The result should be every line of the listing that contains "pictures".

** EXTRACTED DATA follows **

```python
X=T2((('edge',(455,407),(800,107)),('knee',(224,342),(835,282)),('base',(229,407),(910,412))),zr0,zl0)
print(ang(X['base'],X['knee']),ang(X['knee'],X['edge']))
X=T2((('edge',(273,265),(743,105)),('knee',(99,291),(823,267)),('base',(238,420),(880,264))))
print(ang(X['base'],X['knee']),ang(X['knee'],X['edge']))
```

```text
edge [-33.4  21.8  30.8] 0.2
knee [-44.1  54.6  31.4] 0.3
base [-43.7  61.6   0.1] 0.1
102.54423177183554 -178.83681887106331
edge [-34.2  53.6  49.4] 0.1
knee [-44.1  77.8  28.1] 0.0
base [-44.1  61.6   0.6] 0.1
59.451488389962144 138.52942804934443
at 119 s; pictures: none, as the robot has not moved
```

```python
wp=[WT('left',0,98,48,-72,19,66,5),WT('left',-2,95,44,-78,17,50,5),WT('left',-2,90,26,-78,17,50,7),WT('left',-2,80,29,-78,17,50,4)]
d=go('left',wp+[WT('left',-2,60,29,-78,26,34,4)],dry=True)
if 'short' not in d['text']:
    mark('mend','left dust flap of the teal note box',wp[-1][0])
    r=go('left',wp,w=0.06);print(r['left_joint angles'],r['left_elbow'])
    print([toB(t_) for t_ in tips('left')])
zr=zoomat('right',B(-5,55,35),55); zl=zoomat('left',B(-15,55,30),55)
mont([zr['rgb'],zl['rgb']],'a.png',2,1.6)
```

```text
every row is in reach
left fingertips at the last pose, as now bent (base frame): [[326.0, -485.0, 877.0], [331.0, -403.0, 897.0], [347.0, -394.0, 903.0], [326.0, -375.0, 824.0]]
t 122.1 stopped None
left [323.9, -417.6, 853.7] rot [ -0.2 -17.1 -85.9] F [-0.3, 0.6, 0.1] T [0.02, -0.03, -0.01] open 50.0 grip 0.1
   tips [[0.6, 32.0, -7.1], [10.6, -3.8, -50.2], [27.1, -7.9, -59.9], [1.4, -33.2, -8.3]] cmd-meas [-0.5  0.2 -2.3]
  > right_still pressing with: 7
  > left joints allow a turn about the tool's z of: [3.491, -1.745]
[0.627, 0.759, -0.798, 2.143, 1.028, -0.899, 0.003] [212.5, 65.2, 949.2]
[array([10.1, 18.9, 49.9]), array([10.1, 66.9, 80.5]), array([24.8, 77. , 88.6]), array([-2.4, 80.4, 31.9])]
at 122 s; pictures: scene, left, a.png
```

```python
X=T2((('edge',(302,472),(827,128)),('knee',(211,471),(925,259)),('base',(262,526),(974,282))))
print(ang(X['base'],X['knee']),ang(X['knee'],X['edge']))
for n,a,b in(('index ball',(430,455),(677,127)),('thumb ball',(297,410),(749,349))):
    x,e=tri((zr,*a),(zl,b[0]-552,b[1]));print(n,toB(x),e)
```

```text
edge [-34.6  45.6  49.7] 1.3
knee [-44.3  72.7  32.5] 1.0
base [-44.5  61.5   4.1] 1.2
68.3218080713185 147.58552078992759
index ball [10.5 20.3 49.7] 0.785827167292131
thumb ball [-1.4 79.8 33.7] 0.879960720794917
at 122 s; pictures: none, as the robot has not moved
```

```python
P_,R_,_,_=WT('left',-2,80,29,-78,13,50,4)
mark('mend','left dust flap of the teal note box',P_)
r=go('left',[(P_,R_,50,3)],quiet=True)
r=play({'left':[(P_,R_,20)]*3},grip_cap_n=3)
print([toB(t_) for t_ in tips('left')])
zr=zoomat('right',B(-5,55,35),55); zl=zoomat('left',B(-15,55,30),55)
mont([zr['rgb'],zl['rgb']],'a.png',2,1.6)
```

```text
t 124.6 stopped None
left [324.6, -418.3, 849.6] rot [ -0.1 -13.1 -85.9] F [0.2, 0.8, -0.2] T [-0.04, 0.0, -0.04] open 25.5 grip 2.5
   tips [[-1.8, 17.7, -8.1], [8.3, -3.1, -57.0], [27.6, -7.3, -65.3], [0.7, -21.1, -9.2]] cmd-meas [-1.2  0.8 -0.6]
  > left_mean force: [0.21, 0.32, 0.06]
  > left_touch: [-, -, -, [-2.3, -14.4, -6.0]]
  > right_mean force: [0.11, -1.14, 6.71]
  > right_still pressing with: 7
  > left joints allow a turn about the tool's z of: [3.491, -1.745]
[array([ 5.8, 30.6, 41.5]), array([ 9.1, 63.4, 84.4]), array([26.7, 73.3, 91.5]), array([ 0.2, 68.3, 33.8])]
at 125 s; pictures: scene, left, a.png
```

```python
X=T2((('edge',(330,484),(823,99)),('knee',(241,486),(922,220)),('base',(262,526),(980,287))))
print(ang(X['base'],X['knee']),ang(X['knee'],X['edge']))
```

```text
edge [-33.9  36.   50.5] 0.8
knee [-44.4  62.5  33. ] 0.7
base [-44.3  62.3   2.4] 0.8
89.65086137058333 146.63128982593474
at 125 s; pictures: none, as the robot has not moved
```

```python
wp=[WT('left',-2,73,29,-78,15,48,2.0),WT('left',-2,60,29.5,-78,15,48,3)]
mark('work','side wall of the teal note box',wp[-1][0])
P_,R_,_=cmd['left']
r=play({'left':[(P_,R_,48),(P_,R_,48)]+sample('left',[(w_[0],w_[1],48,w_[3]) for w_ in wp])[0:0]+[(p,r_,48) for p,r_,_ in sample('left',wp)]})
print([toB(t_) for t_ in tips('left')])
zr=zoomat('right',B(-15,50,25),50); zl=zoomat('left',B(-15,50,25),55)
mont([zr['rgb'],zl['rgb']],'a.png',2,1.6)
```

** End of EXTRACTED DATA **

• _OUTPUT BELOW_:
at 119 s; pictures: none, as the robot has not moved
at 122 s; pictures: scene, left, a.png
at 122 s; pictures: none, as the robot has not moved
at 125 s; pictures: scene, left, a.png
at 125 s; pictures: none, as the robot has not moved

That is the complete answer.